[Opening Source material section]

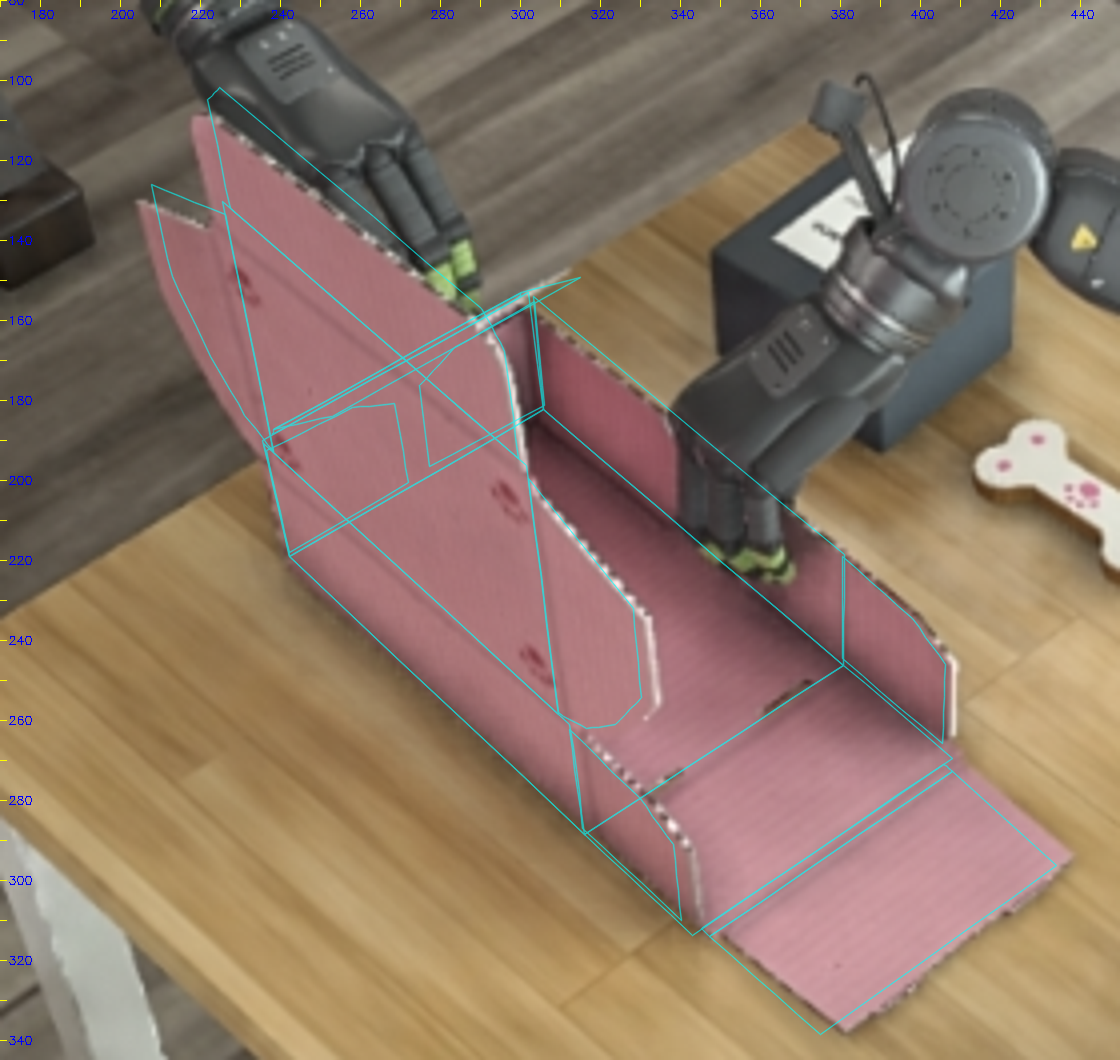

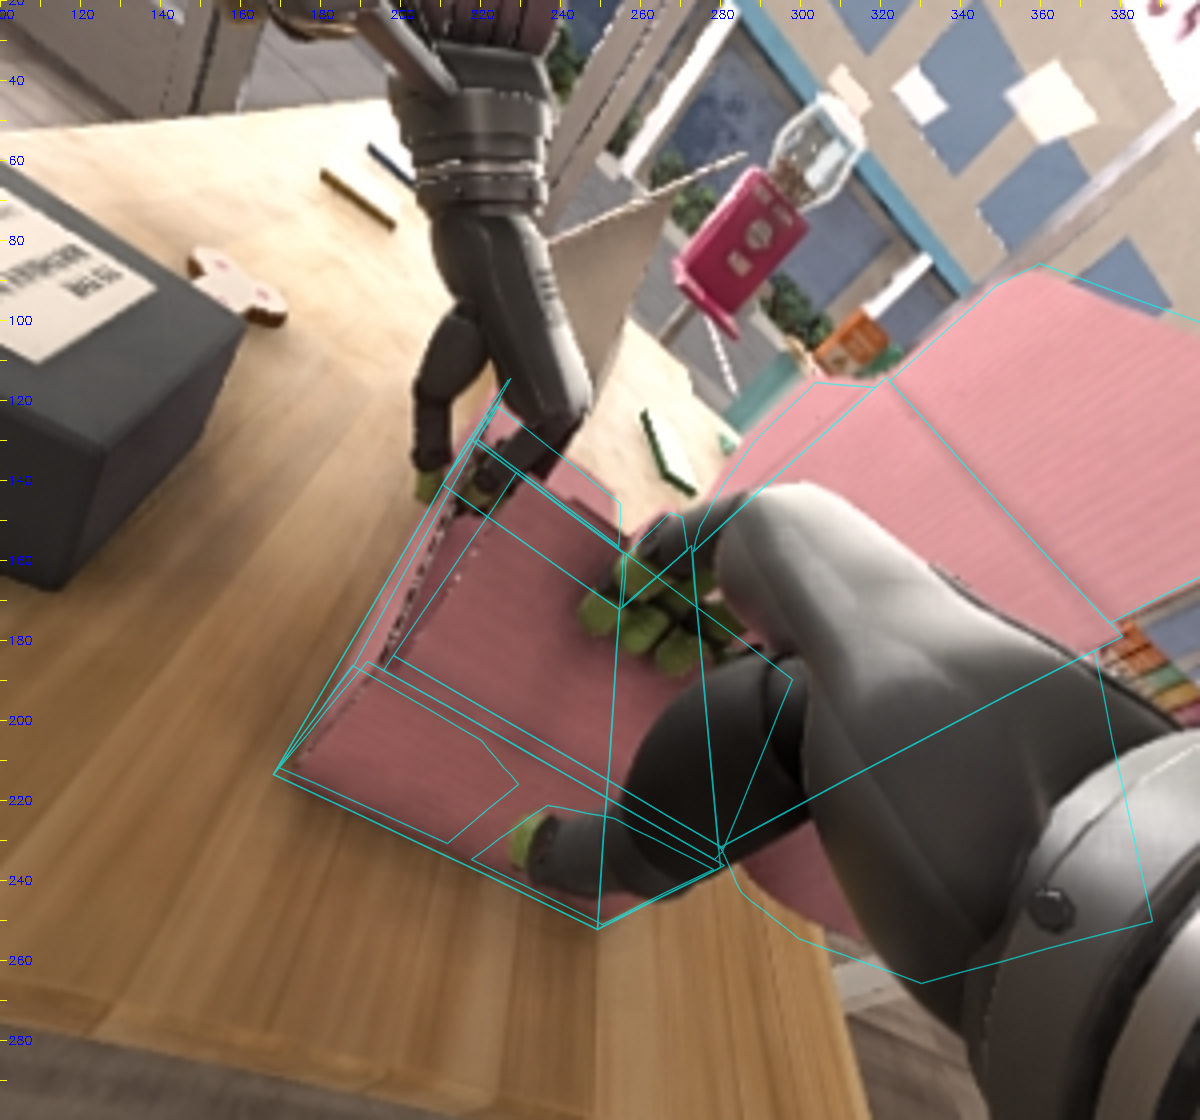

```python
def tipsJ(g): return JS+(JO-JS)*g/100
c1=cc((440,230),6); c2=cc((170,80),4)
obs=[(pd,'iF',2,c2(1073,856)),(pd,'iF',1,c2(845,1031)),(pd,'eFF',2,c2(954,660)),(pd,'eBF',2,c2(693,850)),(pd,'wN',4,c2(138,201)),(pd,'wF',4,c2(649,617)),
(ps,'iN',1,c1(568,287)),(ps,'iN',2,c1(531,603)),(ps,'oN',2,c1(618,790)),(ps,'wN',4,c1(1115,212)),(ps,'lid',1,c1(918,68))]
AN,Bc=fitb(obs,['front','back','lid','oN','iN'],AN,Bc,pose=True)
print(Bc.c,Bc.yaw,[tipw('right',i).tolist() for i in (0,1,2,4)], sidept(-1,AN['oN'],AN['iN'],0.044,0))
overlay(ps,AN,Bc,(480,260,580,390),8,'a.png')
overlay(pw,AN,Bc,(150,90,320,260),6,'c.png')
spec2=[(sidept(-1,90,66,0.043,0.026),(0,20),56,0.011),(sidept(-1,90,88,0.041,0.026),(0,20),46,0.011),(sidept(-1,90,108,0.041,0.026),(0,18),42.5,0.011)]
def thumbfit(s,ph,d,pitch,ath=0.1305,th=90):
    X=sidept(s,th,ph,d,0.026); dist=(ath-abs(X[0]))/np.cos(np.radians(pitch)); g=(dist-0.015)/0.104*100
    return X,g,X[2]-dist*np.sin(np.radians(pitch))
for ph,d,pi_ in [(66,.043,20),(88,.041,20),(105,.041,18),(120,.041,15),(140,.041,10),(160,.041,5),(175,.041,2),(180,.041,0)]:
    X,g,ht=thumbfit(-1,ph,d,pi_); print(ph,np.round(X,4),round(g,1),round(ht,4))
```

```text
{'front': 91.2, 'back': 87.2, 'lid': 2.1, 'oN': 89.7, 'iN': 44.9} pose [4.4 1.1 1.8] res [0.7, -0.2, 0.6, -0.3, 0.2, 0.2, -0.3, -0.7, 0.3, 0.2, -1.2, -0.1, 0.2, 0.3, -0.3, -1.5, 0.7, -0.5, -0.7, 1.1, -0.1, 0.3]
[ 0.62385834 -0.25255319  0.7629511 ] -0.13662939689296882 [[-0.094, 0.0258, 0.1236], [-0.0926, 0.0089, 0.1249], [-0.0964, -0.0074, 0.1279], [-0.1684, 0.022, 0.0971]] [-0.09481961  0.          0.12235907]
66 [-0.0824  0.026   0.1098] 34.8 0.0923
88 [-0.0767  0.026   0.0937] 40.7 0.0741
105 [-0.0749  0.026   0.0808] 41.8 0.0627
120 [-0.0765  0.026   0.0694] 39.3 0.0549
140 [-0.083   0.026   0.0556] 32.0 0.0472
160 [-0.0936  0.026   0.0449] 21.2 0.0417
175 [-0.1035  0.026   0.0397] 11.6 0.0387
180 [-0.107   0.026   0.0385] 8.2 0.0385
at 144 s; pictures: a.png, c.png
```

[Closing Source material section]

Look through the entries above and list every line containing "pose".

AN,Bc=fitb(obs,['front','back','lid','oN','iN'],AN,Bc,pose=True)
{'front': 91.2, 'back': 87.2, 'lid': 2.1, 'oN': 89.7, 'iN': 44.9} pose [4.4 1.1 1.8] res [0.7, -0.2, 0.6, -0.3, 0.2, 0.2, -0.3, -0.7, 0.3, 0.2, -1.2, -0.1, 0.2, 0.3, -0.3, -1.5, 0.7, -0.5, -0.7, 1.1, -0.1, 0.3]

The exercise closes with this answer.